Grâce au statut de réserve de biodiversité, ou encore à celui d’aire protégée d’initiative autochtone (pour en savoir plus à ce sujet, voir le texte suivant), le projet du Pipmuakan vise à protéger les derniers massifs de forêts intacts dans le secteur afin d’y préserver notre patrimoine culturel ainsi que l’habitat du caribou forestier, qui sont tous deux menacés. Le projet inclut aussi la rivière Betsiamites (Pessamiu Shipu), une rivière patrimoniale qui a joué un rôle crucial dans l’histoire de notre communauté.

Bien qu’au même moment, le Ministère des Forêts, de la Faune et des Parcs (MFFP) déclare dans son rapport d’inventaire que le caribou du Pipmuakan « est dans un état extrêmement précaire », notre projet d’aire protégée n’est pas retenu.

En février 2021, le MELCC modifie sa Loi sur la conservation du patrimoine naturel pour y introduire le nouveau statut d’aire protégée d’initiative autochtone. Dix-huit mois plus tard, aucune nouvelle du gouvernement, mis à part un accusé de réception qui nous indique que l’analyse des projets d’aires protégées se poursuivra dans le cadre des nouveaux objectifs à atteindre d’ici 2030.

Pour le Pipmuakan, c’est aujourd’hui qu’il faut agir. Les taux de perturbation dans l’habitat essentiel du caribou forestier ne cessent de s’accroître, réduisant de jour en jour nos probabilités de maintenir l’espèce, ainsi que le lien fondamental qui nous unit à Atiku (caribou, en innu-aimun).

Culture en péril

Devant la dégradation de notre terre ancestrale, le déclin de sa biodiversité et de notre culture qui y est intimement associée, puis devant le non-respect du gouvernement envers nos droits ancestraux et ses obligations constitutionnelles de consultation et d’accommodement, nous devons agir. Agir pour nous réapproprier notre terre et notre culture afin d’éviter notre propre disparition.

Le projet d’aire protégée Pipmuakan a donc été créé par et pour les Pessamiulnuat (Innu·es de Pessamit), pour assurer notre survie culturelle et la vitalité de notre communauté. Rappelons que nos membres ont été durement éprouvé·es au cours du dernier siècle et qu’ils et elles le sont encore avec les impacts cumulatifs du développement continu dans notre territoire, mené sans égard à nos préoccupations. Un développement dont notre communauté ne tire aucun bénéfice.

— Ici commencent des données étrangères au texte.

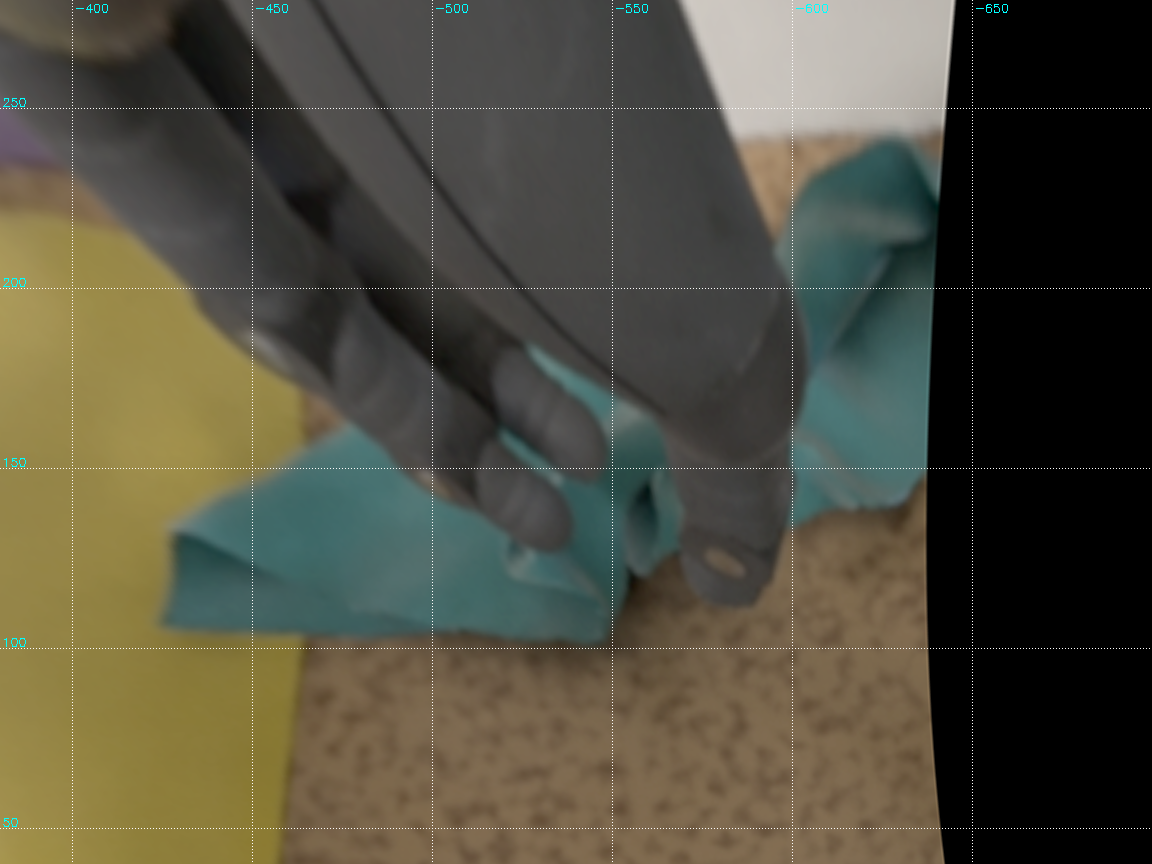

Rétablissement et réconciliation

Le Pipmuakan est un refuge pour Atiku. Il est aussi un lieu névralgique pour la transmission et le partage de notre culture, un lieu de ressourcement et de guérison pour nos membres, un lieu de développement de notre savoir et de notre expertise. Il permet aussi un lien d’éducation, de recherche et d’alliance entre les savoirs innus et scientifiques.

Depuis plusieurs années, nous y déployons des efforts considérables pour y maintenir et y préserver notre culture. Nous y avons développé notre propre programme de suivi pour le caribou. Nous travaillons en collaboration avec les équipes de suivi du MFFP ainsi qu’avec de nombreux chercheur·es afin d’accroître nos connaissances sur l’espèce, la biodiversité qui y est associée et les mesures d’interventions optimales pour les protéger. À travers toutes ces démarches, nous développons nos capacités afin d’assurer la gestion et la gouvernance de cette future aire protégée. De plus, nous travaillons à mettre en valeur ce territoire afin d’assurer des retombées pour notre communauté, des retombées qui seront bénéfiques pour l’ensemble de la société.

Le projet d’aire protégée Pipmuakan constitue une solution clés en main pour contribuer au rétablissement du caribou au Québec, ainsi qu’à la réconciliation entre nos peuples.